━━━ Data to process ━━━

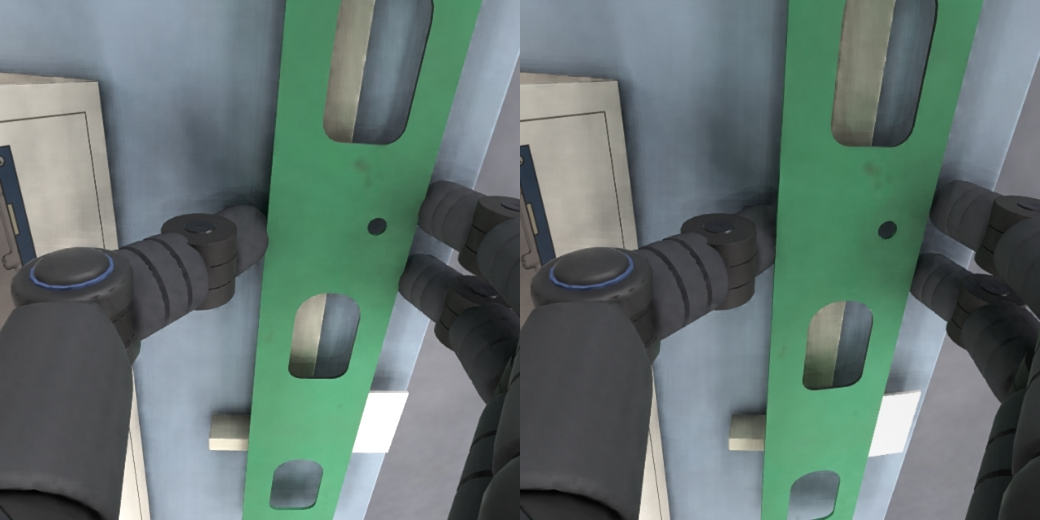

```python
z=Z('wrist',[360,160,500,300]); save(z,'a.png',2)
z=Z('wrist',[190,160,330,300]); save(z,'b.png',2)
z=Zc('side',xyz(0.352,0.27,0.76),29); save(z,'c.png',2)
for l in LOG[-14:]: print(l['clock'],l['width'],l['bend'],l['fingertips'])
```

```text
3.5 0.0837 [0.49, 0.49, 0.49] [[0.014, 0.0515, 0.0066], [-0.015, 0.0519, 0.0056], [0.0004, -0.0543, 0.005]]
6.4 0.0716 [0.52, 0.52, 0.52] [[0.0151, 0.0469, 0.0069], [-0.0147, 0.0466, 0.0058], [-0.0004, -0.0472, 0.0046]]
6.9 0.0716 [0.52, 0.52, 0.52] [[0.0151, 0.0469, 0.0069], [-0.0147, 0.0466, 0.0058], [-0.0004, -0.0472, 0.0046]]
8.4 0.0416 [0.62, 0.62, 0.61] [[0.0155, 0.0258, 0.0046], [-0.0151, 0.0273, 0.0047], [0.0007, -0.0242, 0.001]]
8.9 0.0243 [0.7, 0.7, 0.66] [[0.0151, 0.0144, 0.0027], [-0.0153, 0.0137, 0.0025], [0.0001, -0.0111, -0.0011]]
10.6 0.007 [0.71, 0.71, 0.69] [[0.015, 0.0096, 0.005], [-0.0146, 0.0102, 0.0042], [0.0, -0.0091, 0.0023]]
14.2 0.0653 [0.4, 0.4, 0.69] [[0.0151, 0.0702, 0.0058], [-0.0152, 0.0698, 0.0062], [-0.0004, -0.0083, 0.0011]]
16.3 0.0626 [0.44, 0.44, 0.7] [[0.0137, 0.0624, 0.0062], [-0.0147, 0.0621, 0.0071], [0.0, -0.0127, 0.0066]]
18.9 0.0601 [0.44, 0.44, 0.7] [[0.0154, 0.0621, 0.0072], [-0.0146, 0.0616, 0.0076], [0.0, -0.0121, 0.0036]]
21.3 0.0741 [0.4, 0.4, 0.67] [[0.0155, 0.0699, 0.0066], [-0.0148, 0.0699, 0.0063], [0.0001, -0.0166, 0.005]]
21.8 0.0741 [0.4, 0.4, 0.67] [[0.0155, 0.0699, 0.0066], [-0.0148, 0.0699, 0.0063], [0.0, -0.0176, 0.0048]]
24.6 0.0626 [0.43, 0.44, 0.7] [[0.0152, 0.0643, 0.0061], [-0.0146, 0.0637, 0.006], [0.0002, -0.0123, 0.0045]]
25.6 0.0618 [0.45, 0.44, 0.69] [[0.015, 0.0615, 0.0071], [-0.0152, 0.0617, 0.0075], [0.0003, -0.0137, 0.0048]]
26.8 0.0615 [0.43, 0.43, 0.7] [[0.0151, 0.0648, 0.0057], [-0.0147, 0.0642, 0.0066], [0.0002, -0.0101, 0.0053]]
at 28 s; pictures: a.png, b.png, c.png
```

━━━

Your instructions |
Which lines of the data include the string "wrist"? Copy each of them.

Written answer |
z=Z('wrist',[360,160,500,300]); save(z,'a.png',2)
z=Z('wrist',[190,160,330,300]); save(z,'b.png',2)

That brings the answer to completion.